Поделившись своим заветным желанием с м-ль Зоиловой, г-жа де Маливер стала целые дни проводить в гостиной г-жи де Бонниве Ей казалось, что между Арманс и ее сыном происходит что-то странное. Она видела глубокое уныние Арманс. "Неужели, - думала г-жа де Маливер, - Октав, который ее боготворит и столько времени проводит с нею, ни разу не объяснился ей в любви?"
Наступил день, когда м-ль Зоилова должна была дать окончательный ответ. Рано утром г-жа де Маливер послала за ней карету; слуге велено было передать Арманс записку с просьбой приехать на часок. Когда молодая девушка вошла к г-же де Маливер, у нее был такой вид, словно она перенесла тяжелую болезнь. Прийти пешком у нее не хватило бы сил. Как только они остались вдвоем, Арманс сказала с той невыразимой кротостью, которую рождает решимость отчаяния:
- У моего кузена совсем особенный характер. Ради его счастья, а может быть, и ради моего, - добавила она, заливаясь румянцем, - моя дорогая маменька не должна ни словом намекать ему на замысел, внушенный ей слишком добрым отношением ко мне.
Г-жа де Маливер согласилась исполнить эту просьбу очень неохотно.
- Я могу неожиданно умереть, - уговаривала она Арманс, - и тогда моему сыну не удастся жениться на единственной женщине, которая способна смягчить его трудный нрав. - Помолчав немного, она снова заговорила: - Это решение ты приняла, конечно, только потому, что у тебя нет состояния. Октаву ежеминутно нужно что-нибудь тебе рассказать, и не настолько же он глуп, чтобы ни разу не признаться в том, что ясно даже мне: в своей любви, такой горячей, на какую он только способен, а это, дитя мое, не так уж мало.

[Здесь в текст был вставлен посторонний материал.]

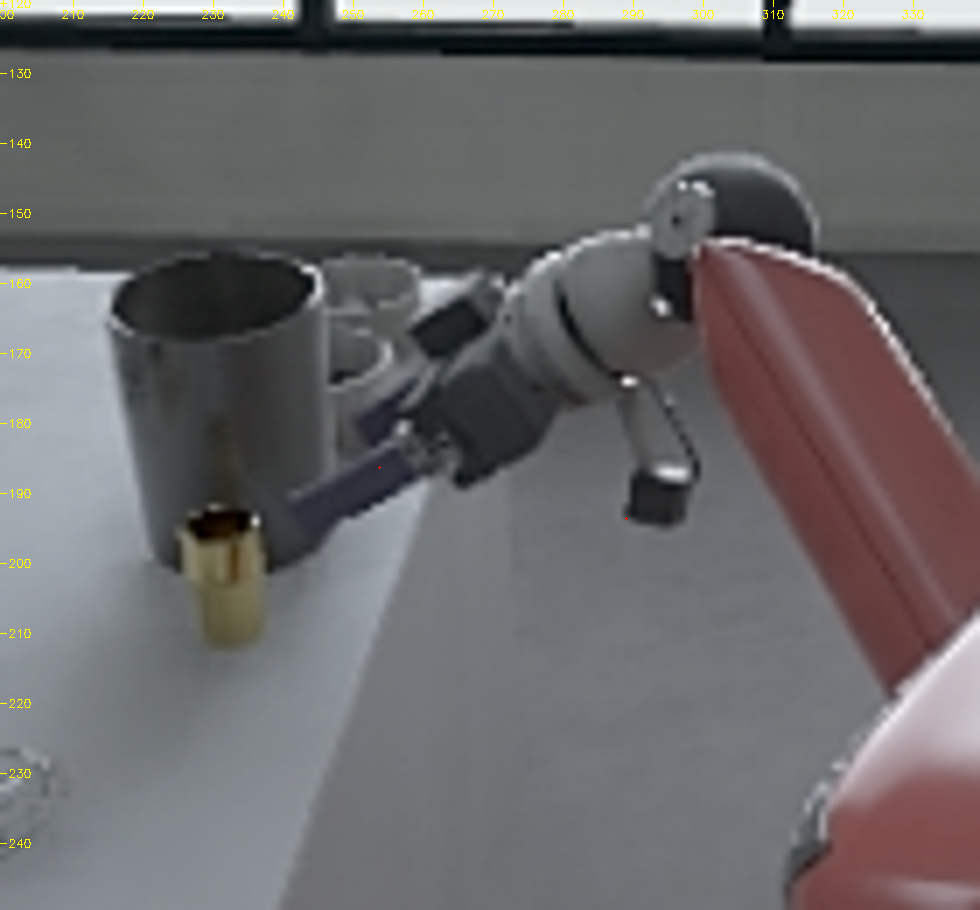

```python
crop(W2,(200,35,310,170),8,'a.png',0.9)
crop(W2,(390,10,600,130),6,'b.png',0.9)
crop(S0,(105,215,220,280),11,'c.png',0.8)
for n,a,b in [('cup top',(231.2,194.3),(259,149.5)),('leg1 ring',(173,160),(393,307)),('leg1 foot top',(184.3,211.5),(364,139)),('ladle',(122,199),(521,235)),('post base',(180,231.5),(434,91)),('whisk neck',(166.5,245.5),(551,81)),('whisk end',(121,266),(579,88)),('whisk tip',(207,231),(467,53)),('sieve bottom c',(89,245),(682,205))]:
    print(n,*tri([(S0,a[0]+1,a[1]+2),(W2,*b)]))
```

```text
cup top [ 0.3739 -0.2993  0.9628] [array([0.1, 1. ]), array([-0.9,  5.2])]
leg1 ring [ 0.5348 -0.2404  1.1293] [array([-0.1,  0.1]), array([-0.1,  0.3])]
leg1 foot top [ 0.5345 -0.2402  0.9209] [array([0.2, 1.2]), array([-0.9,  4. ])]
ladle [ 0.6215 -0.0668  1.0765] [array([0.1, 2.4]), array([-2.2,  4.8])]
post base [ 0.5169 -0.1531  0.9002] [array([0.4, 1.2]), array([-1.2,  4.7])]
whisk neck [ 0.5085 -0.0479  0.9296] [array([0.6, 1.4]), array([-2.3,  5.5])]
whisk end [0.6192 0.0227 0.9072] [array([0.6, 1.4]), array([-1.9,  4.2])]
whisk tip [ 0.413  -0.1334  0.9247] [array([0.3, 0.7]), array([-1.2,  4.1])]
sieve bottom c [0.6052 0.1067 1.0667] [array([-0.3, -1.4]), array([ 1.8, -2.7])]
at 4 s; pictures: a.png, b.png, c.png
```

Хотя приступы ярости, - правда, они становятся все реже, - и дают основание возражать против человека, которого я прочу тебе в мужья, зато ты будешь любима так, как в наши дни любимы лишь немногие женщины. Нас, может быть, ждут грозные времена, и только мужчина с твердым характером может обеспечить счастье своей семье. Ты отлично знаешь, милая Арманс, что Октав шутя справляется с житейскими трудностями, непосильными для заурядных людей. Если душа его спокойна, пусть весь мир ополчается на него, - он и четверти часа не будет предаваться унынию, а я знаю, что душевный покой Октава зависит от твоего согласия. Суди сама, как страстно я должна этого желать: ведь в твоих руках счастье моего сына. Четыре года днем и ночью я ломала голову над тем, как устроить это счастье, и ничего не могла придумать. Наконец он полюбил тебя. Помни, что жертвой твоей излишней щепетильности окажусь я. Ты боишься только того, что тебя осудят за брак с человеком, который гораздо богаче тебя, а я сойду в могилу, так и не успокоившись за судьбу сына, так и не увидев его соединившимся с той, которую я уважаю больше, чем всех других женщин на свете.

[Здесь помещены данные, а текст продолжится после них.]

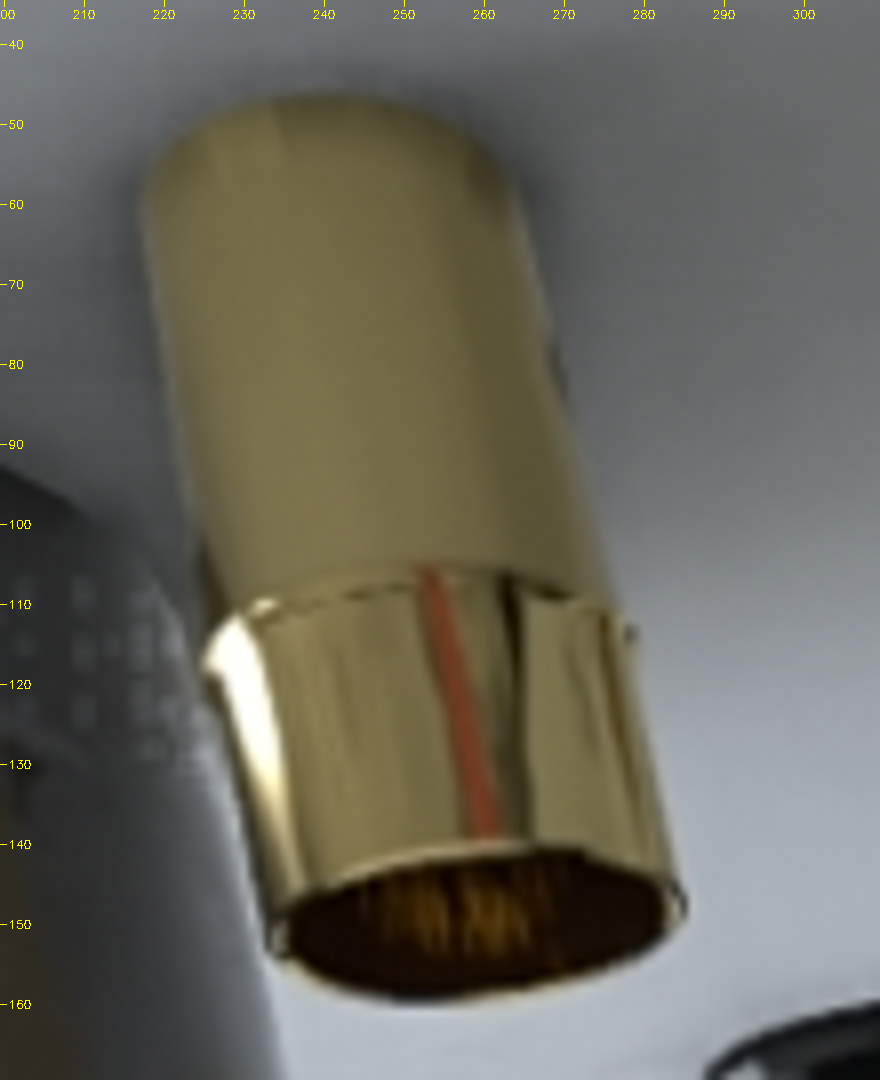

Сердце Арманс обливалось кровью от этих заверений в том, что Октав ее любит. Г-жа де Маливер улавливала в ответах своей юной родственницы скрытое раздражение и горечь уязвленного самолюбия. Вечером у г-жи де Бонниве она отметила, что присутствие Октава ничуть не смягчило для м-ль Зоиловой тех терзаний, которые обычно бывают вызваны гордостью, боящейся уронить себя в глазах любимого человека и потерять его уважение. "Разве бедная и одинокая девушка смеет забываться?" - думала Арманс.
Г-жа де Маливер сильно встревожилась. После многих бессонных ночей она пришла к выводу, что Октав, должно быть, действительно не объяснился Арманс в любви. Это было очень странно, однако вполне вязалось с причудливым характером ее сына.

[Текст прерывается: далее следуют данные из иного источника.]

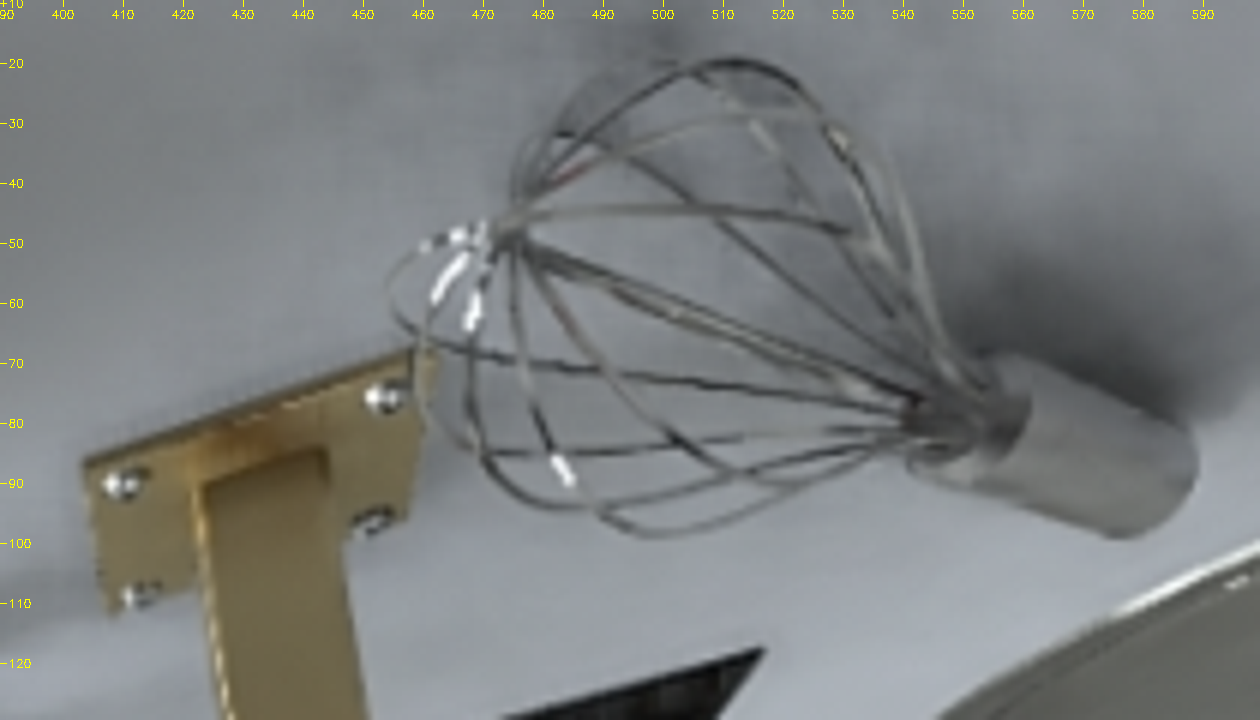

"Неужели Октав так робок? - думала она. - Он любит Арманс. Лишь она одна может избавить его от приступов тоски, которые меня так пугают".
Хорошенько все обдумав, г-жа де Маливер приняла решение; однажды она довольно равнодушным тоном сказала Арманс:
- Не знаю, что ты наговорила моему сыну, но у него не осталось ни капли надежды. Он признался мне, что питает к тебе самую горячую привязанность, самое глубокое уважение, что добиться твоей руки было бы для него величайшим счастьем, но при этом добавил, что ты ставишь непреодолимые преграды его сокровенным мечтам, а он не хочет давлением с нашей стороны принудить тебя к браку, который желателен только ему.
ГЛАВА XIII
Ay! que ya siento en mi cuidoso pecho
Labrarme poco a poco un vivo fuego
Y desde alli con movimiento blando
Ir por venas y huesos penetrando.
"Araucana", c. XXII.
Безмерное счастье, блеснувшее в глазах Арманс, успокоило г-жу де Маливер, которую все же мучила совесть за то, что в столь важном деле она пошла на хитрость. "В конце концов так ли уж плохо, - думала она, - ускорить брак двух молодых людей, очень самолюбивых, но прелестных и любящих друг друга такой страстной любовью, какая редко встречается на свете? Разве не главный мой долг - оберегать рассудок сына?"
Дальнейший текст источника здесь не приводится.